Figure
skater Peggy Fleming teams With HealthSaver:
Healthy Lifestyle = Improved Aging
NORWALK, Conn., Aug. 3 /PRNewswire/
-- Like a fine wine, a healthy lifestyle can
help you improve with age.
And how you live your life
has more of an influence on how you age than
genetics. Fortunately, it's never too late to
adopt a healthy lifestyle.
"You have the most control
over how you age," said Peggy Fleming, Olympic
figure skating champion and HealthSaver
spokesperson. "A commitment to health now means
a better quality of life later."
The U.S. Department of
Health counts physical activity as the most
important thing you can do to ensure healthy
aging. Regular checkups and tests can detect
diseases early, when they are easier to treat.
"A proper diet is also
essential to the prevention of diseases
associated with the physical and mental
functions affected by age," said Brad Eggleston,
vice president of HealthSaver.
Here are a few steps to help you sustain your youth.
Be Proactive
-- Reduce your risk of heart disease with a cholesterol screening every
five years, starting at age 35 for men and 45 for women.
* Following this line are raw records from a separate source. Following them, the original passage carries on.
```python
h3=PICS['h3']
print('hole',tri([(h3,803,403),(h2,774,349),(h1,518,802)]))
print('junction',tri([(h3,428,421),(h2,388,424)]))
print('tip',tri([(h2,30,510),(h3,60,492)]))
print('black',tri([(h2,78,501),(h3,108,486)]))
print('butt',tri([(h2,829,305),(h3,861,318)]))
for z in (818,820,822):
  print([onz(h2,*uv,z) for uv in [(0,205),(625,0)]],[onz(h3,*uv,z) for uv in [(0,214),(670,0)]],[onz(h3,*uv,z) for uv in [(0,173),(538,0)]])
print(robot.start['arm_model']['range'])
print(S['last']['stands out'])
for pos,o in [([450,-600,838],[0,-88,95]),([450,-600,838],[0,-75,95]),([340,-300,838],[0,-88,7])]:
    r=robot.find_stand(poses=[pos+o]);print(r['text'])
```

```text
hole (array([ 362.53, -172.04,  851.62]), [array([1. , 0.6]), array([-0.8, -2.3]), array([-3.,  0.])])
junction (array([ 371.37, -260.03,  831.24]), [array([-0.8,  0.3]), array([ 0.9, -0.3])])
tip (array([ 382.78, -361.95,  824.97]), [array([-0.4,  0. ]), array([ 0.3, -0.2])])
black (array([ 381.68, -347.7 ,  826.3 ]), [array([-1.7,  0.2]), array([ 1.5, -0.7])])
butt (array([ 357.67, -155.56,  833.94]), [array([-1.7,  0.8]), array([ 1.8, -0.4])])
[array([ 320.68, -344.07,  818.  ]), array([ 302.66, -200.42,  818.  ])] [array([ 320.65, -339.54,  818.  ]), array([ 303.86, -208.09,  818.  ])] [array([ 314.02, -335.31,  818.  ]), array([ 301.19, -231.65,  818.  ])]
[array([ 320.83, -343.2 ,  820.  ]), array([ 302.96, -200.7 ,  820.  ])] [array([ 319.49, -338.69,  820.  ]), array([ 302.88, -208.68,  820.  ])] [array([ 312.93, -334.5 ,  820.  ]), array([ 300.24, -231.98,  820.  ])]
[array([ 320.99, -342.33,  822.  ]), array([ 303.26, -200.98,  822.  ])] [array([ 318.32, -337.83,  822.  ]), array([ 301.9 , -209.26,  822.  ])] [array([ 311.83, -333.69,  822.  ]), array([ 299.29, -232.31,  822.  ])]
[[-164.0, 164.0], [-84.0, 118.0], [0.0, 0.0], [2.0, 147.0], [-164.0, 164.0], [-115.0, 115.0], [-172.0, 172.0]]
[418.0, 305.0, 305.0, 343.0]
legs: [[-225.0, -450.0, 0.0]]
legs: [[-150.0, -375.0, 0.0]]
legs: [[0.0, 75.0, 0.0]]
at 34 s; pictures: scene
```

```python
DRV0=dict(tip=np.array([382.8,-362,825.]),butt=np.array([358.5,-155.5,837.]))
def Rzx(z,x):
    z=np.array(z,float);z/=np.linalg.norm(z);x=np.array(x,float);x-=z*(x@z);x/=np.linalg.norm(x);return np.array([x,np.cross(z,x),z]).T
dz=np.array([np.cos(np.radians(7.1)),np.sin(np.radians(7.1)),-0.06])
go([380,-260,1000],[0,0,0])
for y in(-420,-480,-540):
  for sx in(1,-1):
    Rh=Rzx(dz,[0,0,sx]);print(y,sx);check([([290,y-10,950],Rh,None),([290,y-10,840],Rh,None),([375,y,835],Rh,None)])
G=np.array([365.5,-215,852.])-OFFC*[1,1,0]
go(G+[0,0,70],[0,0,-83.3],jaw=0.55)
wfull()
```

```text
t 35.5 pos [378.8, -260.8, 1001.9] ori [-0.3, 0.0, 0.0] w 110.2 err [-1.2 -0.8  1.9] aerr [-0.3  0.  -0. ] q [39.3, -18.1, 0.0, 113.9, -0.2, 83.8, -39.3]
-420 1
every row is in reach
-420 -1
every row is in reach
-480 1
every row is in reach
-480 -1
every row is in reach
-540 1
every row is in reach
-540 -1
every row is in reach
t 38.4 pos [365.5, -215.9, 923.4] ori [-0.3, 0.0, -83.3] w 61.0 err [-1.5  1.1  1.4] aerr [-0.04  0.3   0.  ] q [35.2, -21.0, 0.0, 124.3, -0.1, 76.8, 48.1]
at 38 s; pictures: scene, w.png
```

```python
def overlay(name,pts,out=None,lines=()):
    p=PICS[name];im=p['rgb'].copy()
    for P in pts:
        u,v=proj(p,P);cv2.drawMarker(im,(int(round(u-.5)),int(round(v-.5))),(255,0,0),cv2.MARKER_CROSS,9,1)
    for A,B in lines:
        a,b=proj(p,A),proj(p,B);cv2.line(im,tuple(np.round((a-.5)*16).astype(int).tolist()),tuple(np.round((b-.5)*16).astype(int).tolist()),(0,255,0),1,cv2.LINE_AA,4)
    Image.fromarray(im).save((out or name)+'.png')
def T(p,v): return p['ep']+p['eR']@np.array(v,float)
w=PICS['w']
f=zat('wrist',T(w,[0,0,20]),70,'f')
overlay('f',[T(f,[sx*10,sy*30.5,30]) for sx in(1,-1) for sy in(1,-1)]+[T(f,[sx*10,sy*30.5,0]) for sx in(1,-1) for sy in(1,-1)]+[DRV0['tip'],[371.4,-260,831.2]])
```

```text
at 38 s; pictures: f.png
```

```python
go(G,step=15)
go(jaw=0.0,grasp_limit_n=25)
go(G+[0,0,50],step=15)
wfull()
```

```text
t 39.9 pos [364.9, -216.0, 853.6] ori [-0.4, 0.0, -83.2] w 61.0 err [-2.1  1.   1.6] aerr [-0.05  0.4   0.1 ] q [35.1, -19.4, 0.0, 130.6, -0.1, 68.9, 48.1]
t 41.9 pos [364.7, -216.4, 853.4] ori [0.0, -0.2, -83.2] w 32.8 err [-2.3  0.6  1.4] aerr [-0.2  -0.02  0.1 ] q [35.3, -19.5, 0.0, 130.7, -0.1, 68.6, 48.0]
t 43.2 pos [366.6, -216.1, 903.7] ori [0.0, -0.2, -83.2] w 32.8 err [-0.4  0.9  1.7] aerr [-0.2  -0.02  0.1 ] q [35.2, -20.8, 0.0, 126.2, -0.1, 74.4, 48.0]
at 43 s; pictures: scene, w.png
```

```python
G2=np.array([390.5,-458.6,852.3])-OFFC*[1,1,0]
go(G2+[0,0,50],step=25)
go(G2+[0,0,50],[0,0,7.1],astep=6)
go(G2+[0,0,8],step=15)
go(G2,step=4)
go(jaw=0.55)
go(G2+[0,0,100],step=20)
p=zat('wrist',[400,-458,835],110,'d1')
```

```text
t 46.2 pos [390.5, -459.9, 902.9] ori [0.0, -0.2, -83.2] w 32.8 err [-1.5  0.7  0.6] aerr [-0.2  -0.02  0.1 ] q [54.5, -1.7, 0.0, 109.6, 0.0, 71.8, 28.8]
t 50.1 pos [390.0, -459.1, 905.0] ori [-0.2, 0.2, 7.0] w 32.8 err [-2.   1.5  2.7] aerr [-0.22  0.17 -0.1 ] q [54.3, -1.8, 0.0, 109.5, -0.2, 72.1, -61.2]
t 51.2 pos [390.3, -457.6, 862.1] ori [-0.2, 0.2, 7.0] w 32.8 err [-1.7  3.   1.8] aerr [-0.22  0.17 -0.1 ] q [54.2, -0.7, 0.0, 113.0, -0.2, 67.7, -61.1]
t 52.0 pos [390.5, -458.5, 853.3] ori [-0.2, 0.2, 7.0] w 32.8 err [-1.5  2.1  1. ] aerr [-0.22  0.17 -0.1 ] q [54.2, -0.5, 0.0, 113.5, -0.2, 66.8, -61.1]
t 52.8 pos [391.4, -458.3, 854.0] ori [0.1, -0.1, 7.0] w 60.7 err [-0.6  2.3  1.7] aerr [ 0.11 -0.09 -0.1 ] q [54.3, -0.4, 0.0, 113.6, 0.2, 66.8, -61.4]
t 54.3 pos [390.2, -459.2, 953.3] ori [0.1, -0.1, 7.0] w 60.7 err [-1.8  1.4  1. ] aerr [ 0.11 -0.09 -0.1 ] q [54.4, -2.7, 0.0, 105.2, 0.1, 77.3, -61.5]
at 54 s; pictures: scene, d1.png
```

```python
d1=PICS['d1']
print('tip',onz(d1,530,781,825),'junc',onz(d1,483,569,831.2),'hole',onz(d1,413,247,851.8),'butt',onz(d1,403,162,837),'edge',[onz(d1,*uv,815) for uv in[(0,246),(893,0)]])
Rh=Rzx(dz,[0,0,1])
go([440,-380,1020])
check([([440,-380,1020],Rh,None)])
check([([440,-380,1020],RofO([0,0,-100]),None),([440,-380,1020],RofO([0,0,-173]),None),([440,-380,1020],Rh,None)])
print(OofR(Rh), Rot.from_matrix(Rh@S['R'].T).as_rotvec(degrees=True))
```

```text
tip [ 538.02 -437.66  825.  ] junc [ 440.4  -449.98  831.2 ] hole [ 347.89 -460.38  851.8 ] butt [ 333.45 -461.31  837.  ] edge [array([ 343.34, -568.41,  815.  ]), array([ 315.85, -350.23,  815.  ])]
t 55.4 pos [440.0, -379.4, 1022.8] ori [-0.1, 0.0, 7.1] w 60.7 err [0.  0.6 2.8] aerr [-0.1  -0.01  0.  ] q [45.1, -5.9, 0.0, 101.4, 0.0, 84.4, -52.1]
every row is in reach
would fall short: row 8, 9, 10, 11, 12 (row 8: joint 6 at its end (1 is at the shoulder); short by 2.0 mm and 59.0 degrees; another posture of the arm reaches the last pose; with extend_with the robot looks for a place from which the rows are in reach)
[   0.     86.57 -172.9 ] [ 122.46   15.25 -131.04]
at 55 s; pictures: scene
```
-- Starting at age 40, women should have a mammogram every one-to-two
years to help fight breast cancer, the most common cancer among
American women.
-- Diabetic adults are two to four times more likely to suffer a stroke
than those without this disease, which a doctor can detect before
symptoms occur.
Stay Active
-- Make fitness a priority to lead a more independent lifestyle in your
later years. Studies show that loss of function has more to do with
lack of exercise than with age.
-- Muscles lose strength when not used, and joints tend to weaken with
age. Aim for 30 minutes of daily exercise. Every little bit counts,
from playing Hide-and-Go-Seek with your grandchildren to taking a
stroll around the park.
-- Plant a garden, play golf or rally on the tennis court. An active
lifestyle provides arthritis relief, sleep improvement and prevention
of heart disease and cancer.
Eat Well
-- Studies show that a healthy diet provides up to a 16 percent decrease
in mortality from any cause. To ensure long-lasting healthy eating
habits, start with gradual changes in your diet.
-- Healthier eating could reduce cancer deaths in the U.S. by as much as
35 percent, according to the U.S. Department of Health. To help
reduce your risk of cancer, eat 2 1/2 cups of vegetables every day.
-- Eat two cups of fruit a day. One medium fruit is equal to half a cup.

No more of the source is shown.